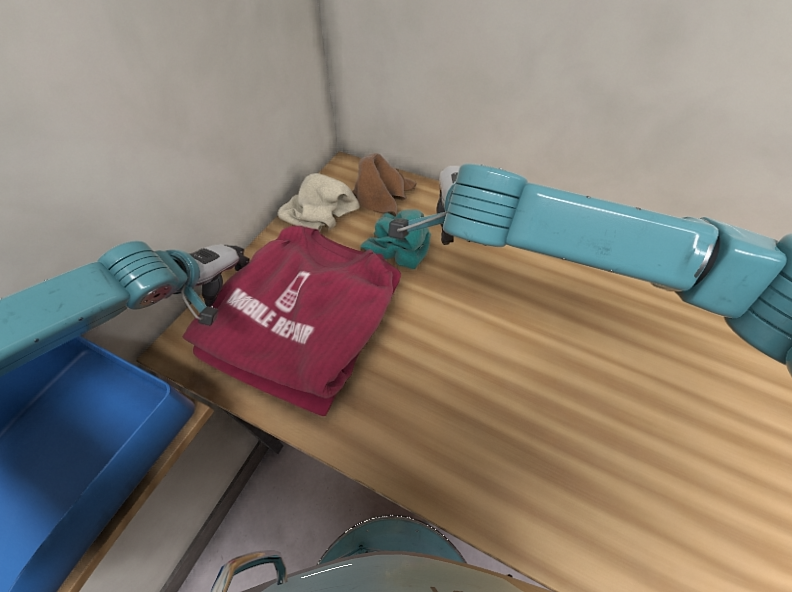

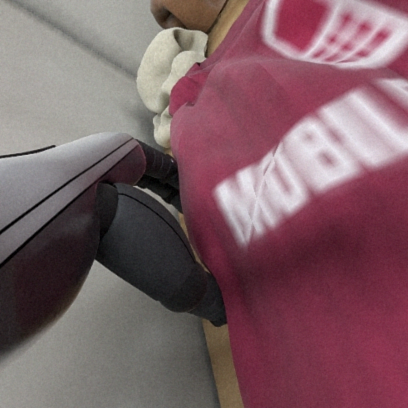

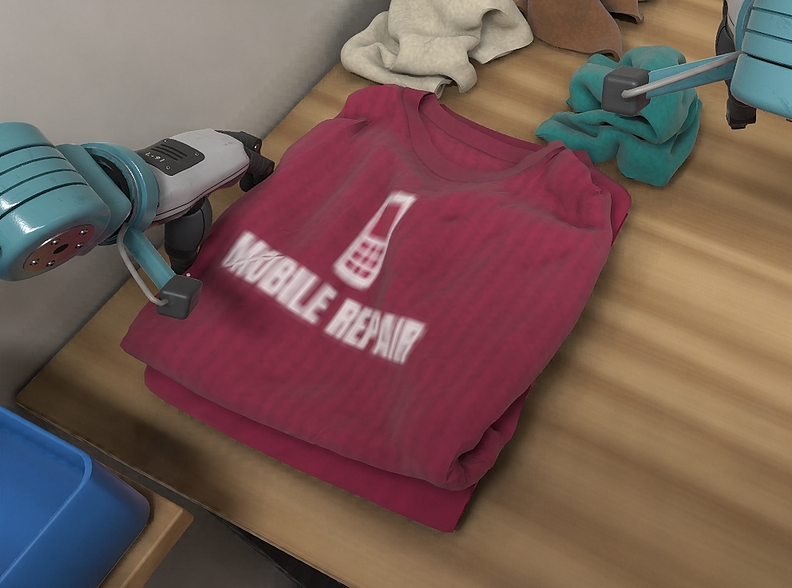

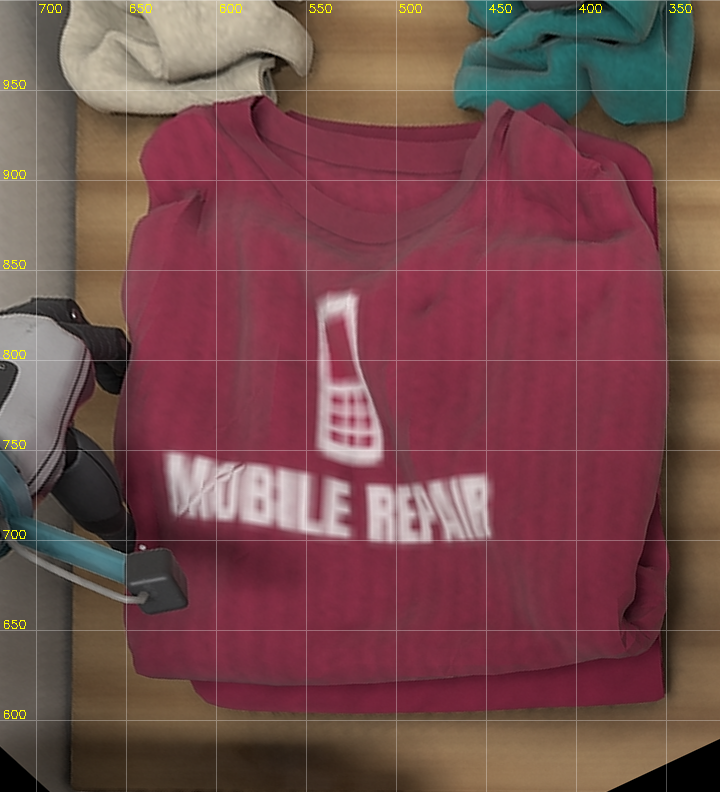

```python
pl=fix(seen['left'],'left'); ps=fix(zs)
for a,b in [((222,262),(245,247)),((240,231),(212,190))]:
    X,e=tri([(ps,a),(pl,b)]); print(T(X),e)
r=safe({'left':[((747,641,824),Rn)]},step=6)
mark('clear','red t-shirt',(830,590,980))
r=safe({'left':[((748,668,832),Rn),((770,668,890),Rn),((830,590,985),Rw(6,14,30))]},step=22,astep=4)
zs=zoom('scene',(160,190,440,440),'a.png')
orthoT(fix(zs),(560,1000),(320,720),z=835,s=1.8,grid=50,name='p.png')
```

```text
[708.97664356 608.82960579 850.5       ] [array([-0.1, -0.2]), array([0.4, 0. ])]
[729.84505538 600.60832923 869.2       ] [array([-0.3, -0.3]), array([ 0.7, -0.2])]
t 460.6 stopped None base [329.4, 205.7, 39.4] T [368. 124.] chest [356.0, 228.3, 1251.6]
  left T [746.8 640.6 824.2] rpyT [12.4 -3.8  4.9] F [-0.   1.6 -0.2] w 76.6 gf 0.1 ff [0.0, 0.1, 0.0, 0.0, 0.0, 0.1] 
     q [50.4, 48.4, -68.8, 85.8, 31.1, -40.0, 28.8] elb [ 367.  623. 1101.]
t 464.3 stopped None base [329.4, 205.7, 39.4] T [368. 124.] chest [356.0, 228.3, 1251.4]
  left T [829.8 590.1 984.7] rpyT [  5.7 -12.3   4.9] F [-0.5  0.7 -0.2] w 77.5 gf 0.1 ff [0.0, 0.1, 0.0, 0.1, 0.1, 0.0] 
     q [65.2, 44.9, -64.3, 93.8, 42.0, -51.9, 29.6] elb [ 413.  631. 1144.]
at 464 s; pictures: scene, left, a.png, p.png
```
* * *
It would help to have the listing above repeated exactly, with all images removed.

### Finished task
```python
pl=fix(seen['left'],'left'); ps=fix(zs)
for a,b in [((222,262),(245,247)),((240,231),(212,190))]:
    X,e=tri([(ps,a),(pl,b)]); print(T(X),e)
r=safe({'left':[((747,641,824),Rn)]},step=6)
mark('clear','red t-shirt',(830,590,980))
r=safe({'left':[((748,668,832),Rn),((770,668,890),Rn),((830,590,985),Rw(6,14,30))]},step=22,astep=4)
zs=zoom('scene',(160,190,440,440),'a.png')
orthoT(fix(zs),(560,1000),(320,720),z=835,s=1.8,grid=50,name='p.png')
```

```text
[708.97664356 608.82960579 850.5       ] [array([-0.1, -0.2]), array([0.4, 0. ])]
[729.84505538 600.60832923 869.2       ] [array([-0.3, -0.3]), array([ 0.7, -0.2])]
t 460.6 stopped None base [329.4, 205.7, 39.4] T [368. 124.] chest [356.0, 228.3, 1251.6]
  left T [746.8 640.6 824.2] rpyT [12.4 -3.8  4.9] F [-0.   1.6 -0.2] w 76.6 gf 0.1 ff [0.0, 0.1, 0.0, 0.0, 0.0, 0.1] 
     q [50.4, 48.4, -68.8, 85.8, 31.1, -40.0, 28.8] elb [ 367.  623. 1101.]
t 464.3 stopped None base [329.4, 205.7, 39.4] T [368. 124.] chest [356.0, 228.3, 1251.4]
  left T [829.8 590.1 984.7] rpyT [  5.7 -12.3   4.9] F [-0.5  0.7 -0.2] w 77.5 gf 0.1 ff [0.0, 0.1, 0.0, 0.1, 0.1, 0.0] 
     q [65.2, 44.9, -64.3, 93.8, 42.0, -51.9, 29.6] elb [ 413.  631. 1144.]
at 464 s; pictures: scene, left, a.png, p.png
```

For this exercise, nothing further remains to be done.